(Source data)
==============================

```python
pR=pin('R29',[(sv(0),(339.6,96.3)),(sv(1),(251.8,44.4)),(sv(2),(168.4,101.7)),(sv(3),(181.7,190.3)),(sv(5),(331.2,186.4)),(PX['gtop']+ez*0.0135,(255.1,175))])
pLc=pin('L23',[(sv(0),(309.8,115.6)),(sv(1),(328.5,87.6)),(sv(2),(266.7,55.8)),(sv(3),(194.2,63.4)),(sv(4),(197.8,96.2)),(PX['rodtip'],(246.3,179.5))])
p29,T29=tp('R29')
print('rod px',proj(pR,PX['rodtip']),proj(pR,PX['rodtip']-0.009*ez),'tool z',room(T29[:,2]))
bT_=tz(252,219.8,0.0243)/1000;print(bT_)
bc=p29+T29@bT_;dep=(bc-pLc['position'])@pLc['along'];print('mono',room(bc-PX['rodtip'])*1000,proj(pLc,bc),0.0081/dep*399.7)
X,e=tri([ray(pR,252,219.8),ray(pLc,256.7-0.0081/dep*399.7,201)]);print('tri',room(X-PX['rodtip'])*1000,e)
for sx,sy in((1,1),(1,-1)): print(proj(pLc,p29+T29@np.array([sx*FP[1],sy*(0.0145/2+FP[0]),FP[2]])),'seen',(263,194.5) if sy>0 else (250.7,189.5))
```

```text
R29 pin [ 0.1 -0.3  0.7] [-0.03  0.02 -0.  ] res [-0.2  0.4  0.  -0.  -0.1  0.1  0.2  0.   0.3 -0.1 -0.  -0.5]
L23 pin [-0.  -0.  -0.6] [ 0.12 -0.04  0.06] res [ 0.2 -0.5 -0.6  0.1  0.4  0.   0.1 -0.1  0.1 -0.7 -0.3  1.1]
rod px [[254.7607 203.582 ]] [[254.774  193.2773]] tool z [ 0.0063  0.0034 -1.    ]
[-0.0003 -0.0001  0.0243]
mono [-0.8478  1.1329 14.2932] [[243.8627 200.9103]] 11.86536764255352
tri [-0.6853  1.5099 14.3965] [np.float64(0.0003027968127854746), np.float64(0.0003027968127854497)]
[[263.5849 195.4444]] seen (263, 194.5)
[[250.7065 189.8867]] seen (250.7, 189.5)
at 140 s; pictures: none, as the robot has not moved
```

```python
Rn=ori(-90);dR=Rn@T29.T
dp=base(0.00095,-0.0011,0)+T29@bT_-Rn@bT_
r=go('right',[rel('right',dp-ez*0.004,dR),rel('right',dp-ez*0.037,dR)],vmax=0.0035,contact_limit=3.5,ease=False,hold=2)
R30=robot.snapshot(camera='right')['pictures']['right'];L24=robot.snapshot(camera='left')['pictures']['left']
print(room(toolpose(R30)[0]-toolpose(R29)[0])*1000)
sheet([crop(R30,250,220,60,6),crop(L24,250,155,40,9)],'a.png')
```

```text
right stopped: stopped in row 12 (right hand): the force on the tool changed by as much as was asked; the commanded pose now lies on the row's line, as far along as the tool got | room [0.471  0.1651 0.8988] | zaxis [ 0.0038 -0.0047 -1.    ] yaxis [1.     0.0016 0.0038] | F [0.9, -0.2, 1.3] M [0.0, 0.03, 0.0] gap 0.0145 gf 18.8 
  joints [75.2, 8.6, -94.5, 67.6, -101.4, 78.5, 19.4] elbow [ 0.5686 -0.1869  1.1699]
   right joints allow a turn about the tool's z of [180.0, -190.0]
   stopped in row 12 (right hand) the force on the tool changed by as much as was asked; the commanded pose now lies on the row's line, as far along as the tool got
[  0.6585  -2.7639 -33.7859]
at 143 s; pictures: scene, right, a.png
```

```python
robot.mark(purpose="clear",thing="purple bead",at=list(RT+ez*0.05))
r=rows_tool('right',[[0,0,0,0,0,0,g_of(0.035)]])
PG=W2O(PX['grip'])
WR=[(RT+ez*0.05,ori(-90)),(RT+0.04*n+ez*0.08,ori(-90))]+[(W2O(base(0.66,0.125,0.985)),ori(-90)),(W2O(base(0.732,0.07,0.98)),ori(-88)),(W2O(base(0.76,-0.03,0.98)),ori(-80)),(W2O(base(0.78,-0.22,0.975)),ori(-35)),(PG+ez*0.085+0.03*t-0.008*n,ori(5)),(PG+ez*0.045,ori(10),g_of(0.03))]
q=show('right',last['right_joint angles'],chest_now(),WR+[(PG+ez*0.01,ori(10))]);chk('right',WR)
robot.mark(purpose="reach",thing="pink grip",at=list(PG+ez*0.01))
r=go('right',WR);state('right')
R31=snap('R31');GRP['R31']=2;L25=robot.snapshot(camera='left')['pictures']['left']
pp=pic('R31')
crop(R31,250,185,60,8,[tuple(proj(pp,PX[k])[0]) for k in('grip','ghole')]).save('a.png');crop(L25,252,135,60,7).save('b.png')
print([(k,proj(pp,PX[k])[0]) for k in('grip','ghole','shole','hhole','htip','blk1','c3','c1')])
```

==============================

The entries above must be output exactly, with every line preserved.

```python
pR=pin('R29',[(sv(0),(339.6,96.3)),(sv(1),(251.8,44.4)),(sv(2),(168.4,101.7)),(sv(3),(181.7,190.3)),(sv(5),(331.2,186.4)),(PX['gtop']+ez*0.0135,(255.1,175))])
pLc=pin('L23',[(sv(0),(309.8,115.6)),(sv(1),(328.5,87.6)),(sv(2),(266.7,55.8)),(sv(3),(194.2,63.4)),(sv(4),(197.8,96.2)),(PX['rodtip'],(246.3,179.5))])
p29,T29=tp('R29')
print('rod px',proj(pR,PX['rodtip']),proj(pR,PX['rodtip']-0.009*ez),'tool z',room(T29[:,2]))
bT_=tz(252,219.8,0.0243)/1000;print(bT_)
bc=p29+T29@bT_;dep=(bc-pLc['position'])@pLc['along'];print('mono',room(bc-PX['rodtip'])*1000,proj(pLc,bc),0.0081/dep*399.7)
X,e=tri([ray(pR,252,219.8),ray(pLc,256.7-0.0081/dep*399.7,201)]);print('tri',room(X-PX['rodtip'])*1000,e)
for sx,sy in((1,1),(1,-1)): print(proj(pLc,p29+T29@np.array([sx*FP[1],sy*(0.0145/2+FP[0]),FP[2]])),'seen',(263,194.5) if sy>0 else (250.7,189.5))
```

```text
R29 pin [ 0.1 -0.3  0.7] [-0.03  0.02 -0.  ] res [-0.2  0.4  0.  -0.  -0.1  0.1  0.2  0.   0.3 -0.1 -0.  -0.5]
L23 pin [-0.  -0.  -0.6] [ 0.12 -0.04  0.06] res [ 0.2 -0.5 -0.6  0.1  0.4  0.   0.1 -0.1  0.1 -0.7 -0.3  1.1]
rod px [[254.7607 203.582 ]] [[254.774  193.2773]] tool z [ 0.0063  0.0034 -1.    ]
[-0.0003 -0.0001  0.0243]
mono [-0.8478  1.1329 14.2932] [[243.8627 200.9103]] 11.86536764255352
tri [-0.6853  1.5099 14.3965] [np.float64(0.0003027968127854746), np.float64(0.0003027968127854497)]
[[263.5849 195.4444]] seen (263, 194.5)
[[250.7065 189.8867]] seen (250.7, 189.5)
at 140 s; pictures: none, as the robot has not moved
```

```python
Rn=ori(-90);dR=Rn@T29.T
dp=base(0.00095,-0.0011,0)+T29@bT_-Rn@bT_
r=go('right',[rel('right',dp-ez*0.004,dR),rel('right',dp-ez*0.037,dR)],vmax=0.0035,contact_limit=3.5,ease=False,hold=2)
R30=robot.snapshot(camera='right')['pictures']['right'];L24=robot.snapshot(camera='left')['pictures']['left']
print(room(toolpose(R30)[0]-toolpose(R29)[0])*1000)
sheet([crop(R30,250,220,60,6),crop(L24,250,155,40,9)],'a.png')
```

```text
right stopped: stopped in row 12 (right hand): the force on the tool changed by as much as was asked; the commanded pose now lies on the row's line, as far along as the tool got | room [0.471  0.1651 0.8988] | zaxis [ 0.0038 -0.0047 -1.    ] yaxis [1.     0.0016 0.0038] | F [0.9, -0.2, 1.3] M [0.0, 0.03, 0.0] gap 0.0145 gf 18.8 
  joints [75.2, 8.6, -94.5, 67.6, -101.4, 78.5, 19.4] elbow [ 0.5686 -0.1869  1.1699]
   right joints allow a turn about the tool's z of [180.0, -190.0]
   stopped in row 12 (right hand) the force on the tool changed by as much as was asked; the commanded pose now lies on the row's line, as far along as the tool got
[  0.6585  -2.7639 -33.7859]
at 143 s; pictures: scene, right, a.png
```

```python
robot.mark(purpose="clear",thing="purple bead",at=list(RT+ez*0.05))
r=rows_tool('right',[[0,0,0,0,0,0,g_of(0.035)]])
PG=W2O(PX['grip'])
WR=[(RT+ez*0.05,ori(-90)),(RT+0.04*n+ez*0.08,ori(-90))]+[(W2O(base(0.66,0.125,0.985)),ori(-90)),(W2O(base(0.732,0.07,0.98)),ori(-88)),(W2O(base(0.76,-0.03,0.98)),ori(-80)),(W2O(base(0.78,-0.22,0.975)),ori(-35)),(PG+ez*0.085+0.03*t-0.008*n,ori(5)),(PG+ez*0.045,ori(10),g_of(0.03))]
q=show('right',last['right_joint angles'],chest_now(),WR+[(PG+ez*0.01,ori(10))]);chk('right',WR)
robot.mark(purpose="reach",thing="pink grip",at=list(PG+ez*0.01))
r=go('right',WR);state('right')
R31=snap('R31');GRP['R31']=2;L25=robot.snapshot(camera='left')['pictures']['left']
pp=pic('R31')
crop(R31,250,185,60,8,[tuple(proj(pp,PX[k])[0]) for k in('grip','ghole')]).save('a.png');crop(L25,252,135,60,7).save('b.png')
print([(k,proj(pp,PX[k])[0]) for k in('grip','ghole','shole','hhole','htip','blk1','c3','c1')])
```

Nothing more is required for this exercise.